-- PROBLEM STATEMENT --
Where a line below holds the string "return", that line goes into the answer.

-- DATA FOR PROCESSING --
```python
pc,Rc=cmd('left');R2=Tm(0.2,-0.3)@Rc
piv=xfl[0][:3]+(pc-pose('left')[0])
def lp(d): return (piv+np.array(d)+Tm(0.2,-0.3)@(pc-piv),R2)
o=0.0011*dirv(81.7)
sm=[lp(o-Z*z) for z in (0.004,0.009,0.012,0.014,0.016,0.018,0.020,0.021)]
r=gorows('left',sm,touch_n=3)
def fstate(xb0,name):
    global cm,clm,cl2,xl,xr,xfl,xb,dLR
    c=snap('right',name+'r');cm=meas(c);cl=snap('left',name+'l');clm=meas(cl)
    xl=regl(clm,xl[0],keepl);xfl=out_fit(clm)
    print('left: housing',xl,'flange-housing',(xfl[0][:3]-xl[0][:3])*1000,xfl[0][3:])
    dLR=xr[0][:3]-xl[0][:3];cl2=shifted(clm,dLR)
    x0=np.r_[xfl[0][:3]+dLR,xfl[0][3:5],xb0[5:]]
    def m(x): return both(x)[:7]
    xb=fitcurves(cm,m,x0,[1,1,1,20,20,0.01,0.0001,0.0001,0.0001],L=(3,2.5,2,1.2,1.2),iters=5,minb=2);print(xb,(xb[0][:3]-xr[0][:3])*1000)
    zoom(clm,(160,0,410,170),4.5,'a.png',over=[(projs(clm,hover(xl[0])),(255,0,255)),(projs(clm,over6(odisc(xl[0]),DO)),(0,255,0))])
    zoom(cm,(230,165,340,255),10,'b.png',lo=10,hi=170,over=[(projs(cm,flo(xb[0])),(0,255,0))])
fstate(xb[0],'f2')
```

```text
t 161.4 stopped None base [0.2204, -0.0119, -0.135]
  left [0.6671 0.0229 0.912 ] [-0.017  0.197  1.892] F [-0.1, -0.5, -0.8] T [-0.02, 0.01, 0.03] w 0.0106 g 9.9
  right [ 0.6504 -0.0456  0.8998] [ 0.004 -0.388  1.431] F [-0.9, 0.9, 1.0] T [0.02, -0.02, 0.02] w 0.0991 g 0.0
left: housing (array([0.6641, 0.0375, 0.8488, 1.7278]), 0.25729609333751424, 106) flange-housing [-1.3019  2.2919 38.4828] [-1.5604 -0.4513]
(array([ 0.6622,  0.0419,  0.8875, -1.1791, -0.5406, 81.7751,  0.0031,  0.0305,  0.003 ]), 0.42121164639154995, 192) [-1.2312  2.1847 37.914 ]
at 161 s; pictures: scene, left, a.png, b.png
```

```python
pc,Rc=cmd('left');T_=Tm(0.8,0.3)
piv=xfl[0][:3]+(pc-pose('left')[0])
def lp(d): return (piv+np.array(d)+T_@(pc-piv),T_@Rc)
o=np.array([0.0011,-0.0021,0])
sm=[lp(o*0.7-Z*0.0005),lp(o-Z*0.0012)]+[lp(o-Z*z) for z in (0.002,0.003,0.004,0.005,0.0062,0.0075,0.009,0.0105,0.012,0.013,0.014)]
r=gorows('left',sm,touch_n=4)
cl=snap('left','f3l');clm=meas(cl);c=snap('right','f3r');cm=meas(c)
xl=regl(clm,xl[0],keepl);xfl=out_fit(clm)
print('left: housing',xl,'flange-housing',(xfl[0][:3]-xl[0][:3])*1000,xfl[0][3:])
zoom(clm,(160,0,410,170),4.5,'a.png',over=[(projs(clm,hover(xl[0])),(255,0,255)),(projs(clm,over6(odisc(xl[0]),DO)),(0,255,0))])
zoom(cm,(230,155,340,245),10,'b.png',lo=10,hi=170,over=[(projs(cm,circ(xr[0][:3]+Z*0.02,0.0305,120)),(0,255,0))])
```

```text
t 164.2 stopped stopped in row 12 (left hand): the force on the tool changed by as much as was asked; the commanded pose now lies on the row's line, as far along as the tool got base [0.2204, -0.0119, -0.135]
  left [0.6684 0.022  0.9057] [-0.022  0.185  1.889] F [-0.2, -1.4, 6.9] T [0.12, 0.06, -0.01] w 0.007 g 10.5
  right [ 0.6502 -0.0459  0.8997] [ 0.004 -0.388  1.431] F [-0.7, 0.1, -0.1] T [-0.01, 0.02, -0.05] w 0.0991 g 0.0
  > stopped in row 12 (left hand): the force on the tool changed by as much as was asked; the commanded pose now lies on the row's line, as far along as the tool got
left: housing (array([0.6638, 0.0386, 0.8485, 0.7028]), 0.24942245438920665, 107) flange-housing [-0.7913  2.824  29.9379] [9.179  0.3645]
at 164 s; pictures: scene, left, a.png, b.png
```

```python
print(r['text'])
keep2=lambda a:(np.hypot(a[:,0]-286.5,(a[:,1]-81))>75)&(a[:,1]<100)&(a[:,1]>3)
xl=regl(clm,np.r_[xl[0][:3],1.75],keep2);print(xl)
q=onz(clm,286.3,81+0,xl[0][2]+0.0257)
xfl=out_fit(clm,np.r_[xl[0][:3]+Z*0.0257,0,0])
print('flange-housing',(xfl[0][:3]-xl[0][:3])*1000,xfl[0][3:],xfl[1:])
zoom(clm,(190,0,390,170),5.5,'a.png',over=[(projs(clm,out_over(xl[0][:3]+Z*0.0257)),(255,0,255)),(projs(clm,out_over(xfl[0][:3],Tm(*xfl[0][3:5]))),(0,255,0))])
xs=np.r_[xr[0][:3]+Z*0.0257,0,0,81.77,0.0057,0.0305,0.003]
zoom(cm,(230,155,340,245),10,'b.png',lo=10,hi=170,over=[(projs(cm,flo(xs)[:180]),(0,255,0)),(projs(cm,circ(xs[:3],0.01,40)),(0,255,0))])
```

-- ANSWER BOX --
def lp(d): return (piv+np.array(d)+Tm(0.2,-0.3)@(pc-piv),R2)
    def m(x): return both(x)[:7]
def lp(d): return (piv+np.array(d)+T_@(pc-piv),T_@Rc)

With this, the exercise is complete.